Scientists Find Crows Are Capable of Recursion — A Cognitive Ability Thought to Be Unique to Humans and Other Primates (Beauty of Planet Earth, 4 April 2023). Crows are not the most beautiful of birds, nor are their songs the loveliest (except to other crows), but they deserve medals in other categories. What is recursion, as studied in crows by scientists?
OK, so what’s recursion? It’s the capacity to recognize paired elements in larger sequences – something that has been claimed as one of the key features of human symbolic competence. Consider this example: “The rat the cat chased ran.” Although the phrase is a bit confusing, adult humans easily get that it was the rat that ran and the cat that chased. Recursion is exactly this: pairing the elements “rat” to “ran” and “cat” to “chased”.

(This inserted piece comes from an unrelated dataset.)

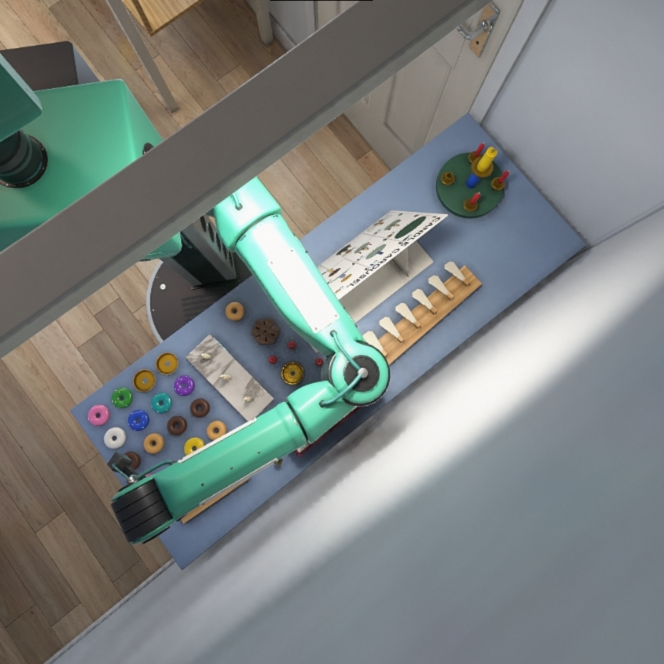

Tests by scientists at the University of Tübingen showed that crows are able to do recursion better than monkeys can. But birds and monkeys have no common ancestor, so how did that happen?
As usual, when scientists describe details in the living world, they have less to say about evolution. The only exception in these 3 articles was a passing reference about hummingbirds: “Even though we don’t know which came first — an increase in readiness to use torpor or the ability to persist at high elevations — we think that hummingbirds’ readiness to use torpor is likely tied to their evolutionary conquest of mountain habitats,” said chief Darwin storyteller JW Baldwin.
We should appreciate birds and observe them more. They are varied and fascinating. Sometimes they can be a nuisance. I have tried twice this season to re-seed my lawns, but no matter what I try, the birds find the seeds. I have covered the seeds with topping soil. I hung flashy reflective ornaments that spin in the breeze. I put up a fake owl. I turned on the sprinklers more often. I even put bird netting over a portion of the yard. It worked pretty well, but the little sparrows could find any tiny hole and get inside. Often I would find ten to twenty birds pecking away at the yard, finding every seed at all hours of the day and night. They must have good eyes and senses of smell to pick out such tiny seeds and gulp them down in a series of rapid pecks. No matter what I tried, they always outwitted me. It’s been irritating but I have to admire their skills! They’re cute, too.
Comments
Good observations. Astounding designed capabilities.